Although nasal foreign bodies are frequently seen as ENT emergencies, usually in children below the age of 5 years when they start to play alone, they are generally not life - threatening situations (
10). In 63% of cases, a nasal foreign body is asymptomatic, but children are brought to ED by worried parents (
11). Non - life - threatening complications such as epistaxis, sinusitis and otitis media have been reported at the rate of 9%. Although usually unilateral, bilateral cases have been reported in patients with mental retardation or psychiatric disorders (
4,
5).
Previous studies have reported differences according to gender (
1-
3,
5,
12) and in the current study there was seen to be a higher rate (59.55%) of nasal foreign bodies in males.

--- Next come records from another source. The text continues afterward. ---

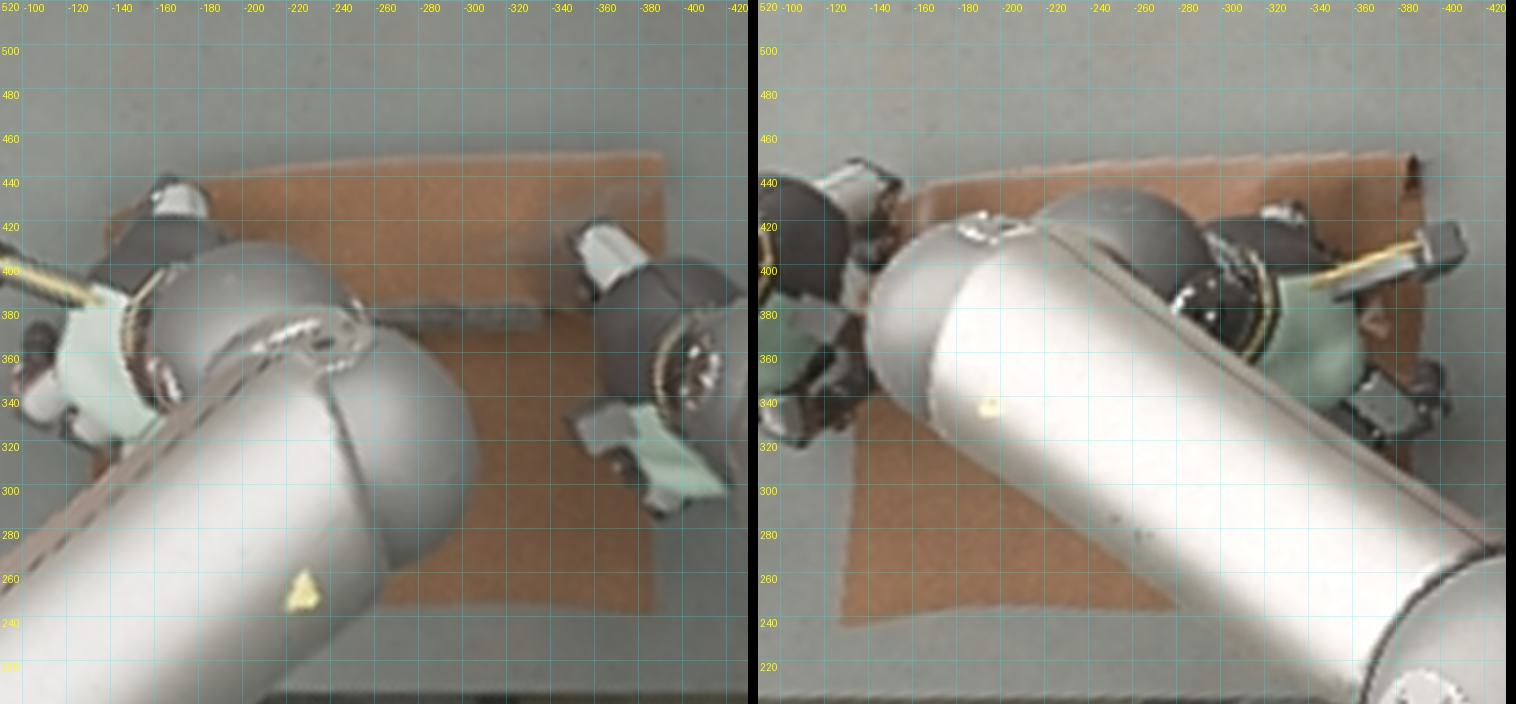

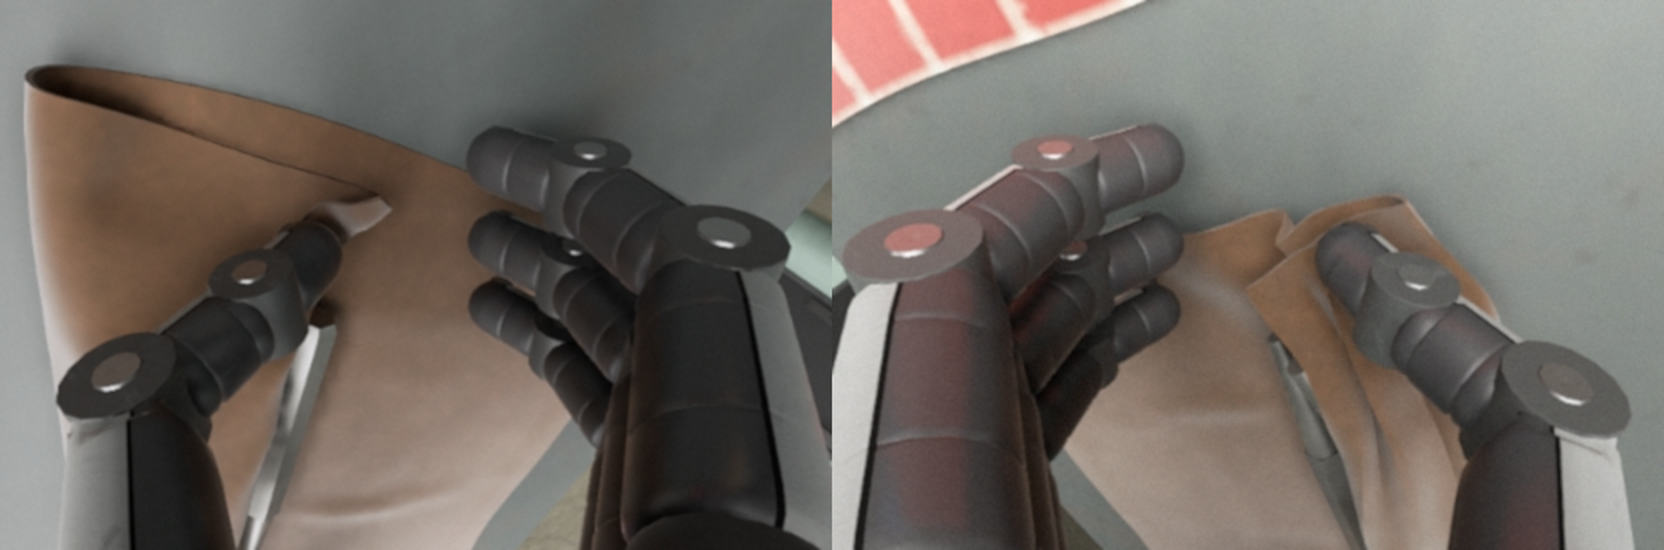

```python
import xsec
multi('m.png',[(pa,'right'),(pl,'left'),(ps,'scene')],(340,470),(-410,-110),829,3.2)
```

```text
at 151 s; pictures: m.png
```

In a study by Scholes and Jensen (
13), there was reported to be a significantly higher rate of intervention in the operating theatre for the removal of disc - shaped foreign bodies in children aged ≥ 5 years. In the current study, removal was made under polyclinic conditions in all cases with the help of the child’s family and healthcare personnel. After taking a full history, including whether this has occurred previously, the side of the location of the foreign body and the dominant hand, the foreign body can be easily removed with the use of the correct position and the correct instruments. In the procedures to remove the foreign bodies, no complications were observed other than temporary nose bleeding which required cauterisation and placing of tampons.
In a study conducted in Dublin (Republic of Ireland), it was reported that 65% of foreign bodies in the nose were removed by ED personnel, 35% were referred to the ENT clinic and 10% were removed in the operating theatre (
10). In the current study, 76.47% of the patients presenting at our clinic had previously been to another centre where the attempted removal had been unsuccessful. As nasal endoscopy is not available in all EDS, the patients were referred to our clinic in a training and research hospital. Reasons for failure in other centres have been reported on the referral paper and in the anamnesis to be insufficient equipment, lack of knowledge of the orientation of the foreign body and lack of experience.

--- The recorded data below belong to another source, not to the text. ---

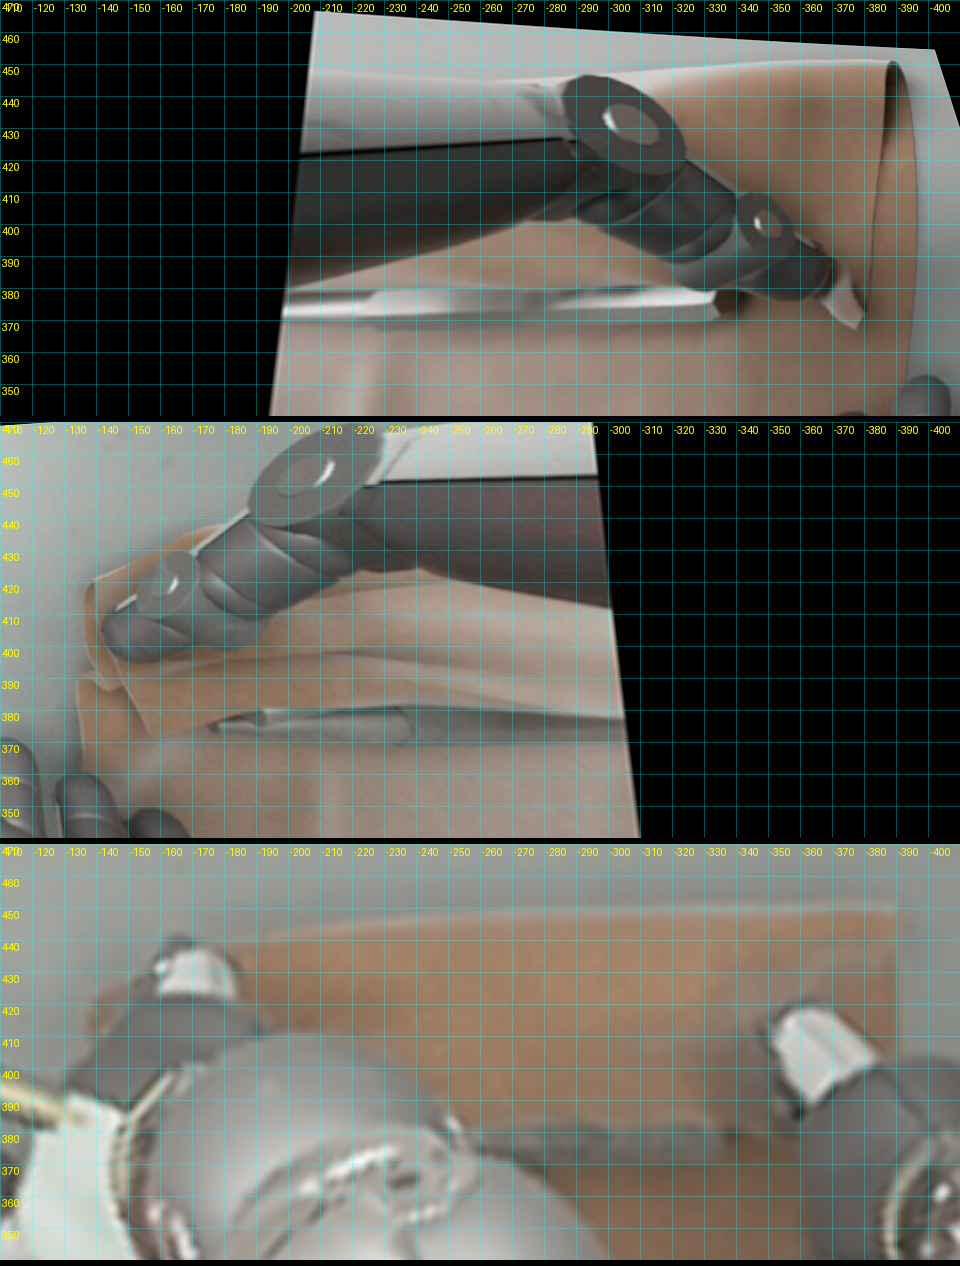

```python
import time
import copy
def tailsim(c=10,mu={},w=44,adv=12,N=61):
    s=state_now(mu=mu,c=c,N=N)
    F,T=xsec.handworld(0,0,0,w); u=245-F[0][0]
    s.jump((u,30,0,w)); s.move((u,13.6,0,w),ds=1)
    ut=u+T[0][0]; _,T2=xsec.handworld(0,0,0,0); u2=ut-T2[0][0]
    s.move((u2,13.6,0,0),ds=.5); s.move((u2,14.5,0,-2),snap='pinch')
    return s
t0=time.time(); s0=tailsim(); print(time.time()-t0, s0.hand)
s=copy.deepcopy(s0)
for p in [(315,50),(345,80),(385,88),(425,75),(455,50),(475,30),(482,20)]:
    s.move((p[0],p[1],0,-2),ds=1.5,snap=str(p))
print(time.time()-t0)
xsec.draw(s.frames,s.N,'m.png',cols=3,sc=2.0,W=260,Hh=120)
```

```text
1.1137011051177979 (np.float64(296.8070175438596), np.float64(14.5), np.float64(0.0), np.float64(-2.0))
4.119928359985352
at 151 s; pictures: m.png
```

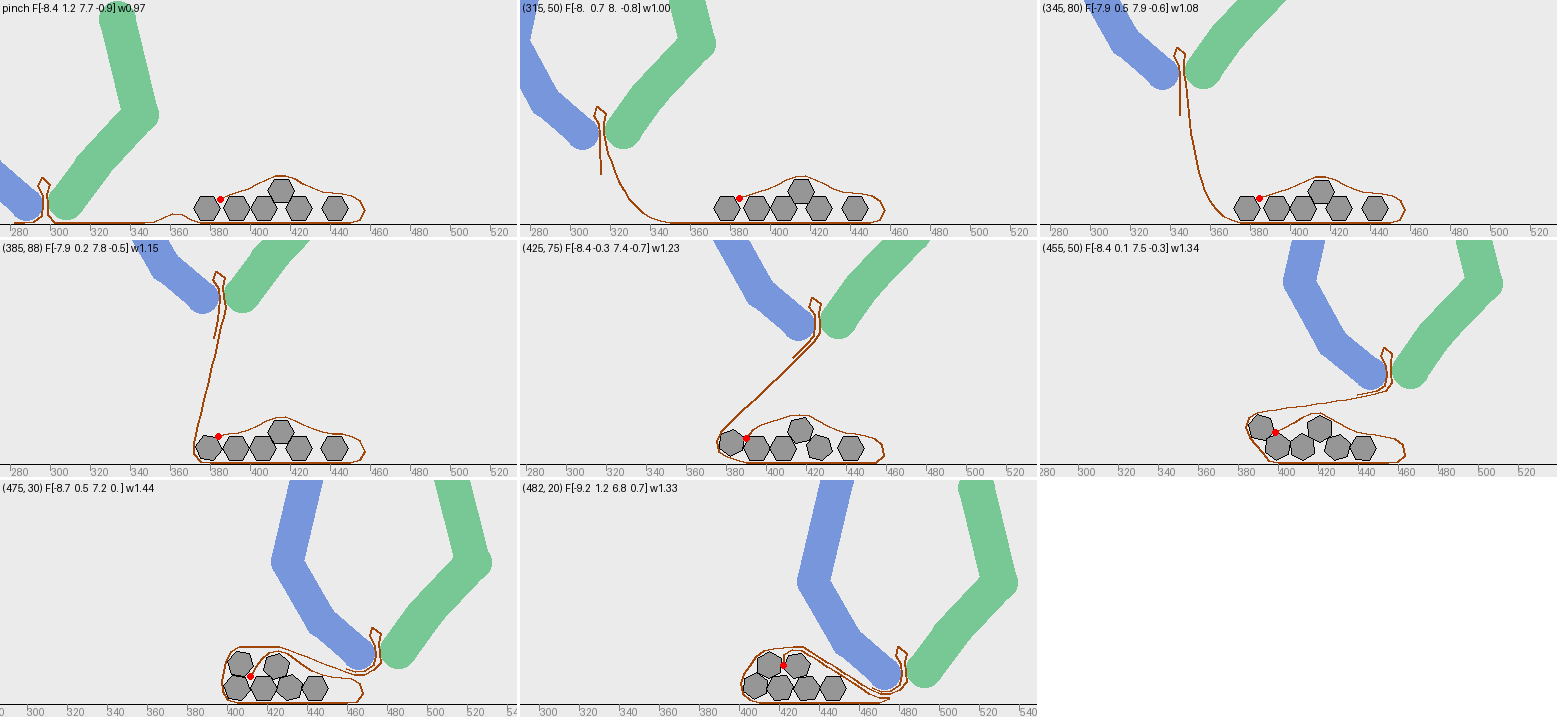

While diagnosis of a foreign body in the nose can be made with anterior rhinoscopy and endoscopic examination inside the nose for patients who present with discomfort or parental suspicion, patients who have not been noticed in the early stages generally present with complaints of foul - smelling nasal discharge and nasal obstruction (
14-
16). In the current study, the most common reason for presentation after referral from another centre was suspicion of the parents. The nasal cleaning of children with their mother’s napkin tweezers has been seen as a risk factor for foreign body aspiration in children. We excluded nasal foreign body aspirations, which were caused by mothers and caregivers, in our work. Although the nostrils are close to each other, it was observed during the anamnesis that the children were aware that the nostrils were different indicating the right and left sides directly. In our work, we included the foreign body aspirations that only the child applied to the study.
In the questions asked related to the family habits of cleaning the child’s nose, the mother cleaning the child’s nose with items such as tissues and tweezers was found to be a risk factor for the child pushing a foreign body into the nose. That 30.8% of the patients had a history of nasal foreign body complaints shows that this situation can be repeated. Therefore, parents must pay attention to the child playing with age - appropriate toys, food falling on the floor during preparation and cooking, and the places that the child can reach. In this way, the rate of patients with foreign bodies could be reduced.
In the questioning of the education level of the parents, it was noticeable that there was a higher rate of parents with only a primary school level of education. The education that an individual has received and the cultural environment in which they have socialised influence behaviours.
In conclusion, as a significant relationship was observed between the dominant hand and the side of the localisation of the foreign body, in pediatric patients presenting with a nasal foreign body, the side of the dominant hand must be questioned. Families must be educated how to clean the child’s nose not using foreign bodies. Furthermore, the level of education of the family is of great importance, with greater complaints of nasal foreign bodies in families of a low education level and as the level of education increases so the rate of complaints decreases. As this is a situation which can be repeated, it must be explained to families that taking preventative steps to stop the child placing objects in their ears or nose could reduce to a minimum the risk of morbidity that could develop because of the foreign body. It is recommended that after a second attempt by clinically inexperienced personnel to remove the foreign body, it should not be forced and taking into consideration that complications are greatly reduced with experience, the intervention to remove a nasal foreign body should be made by an ENT specialist.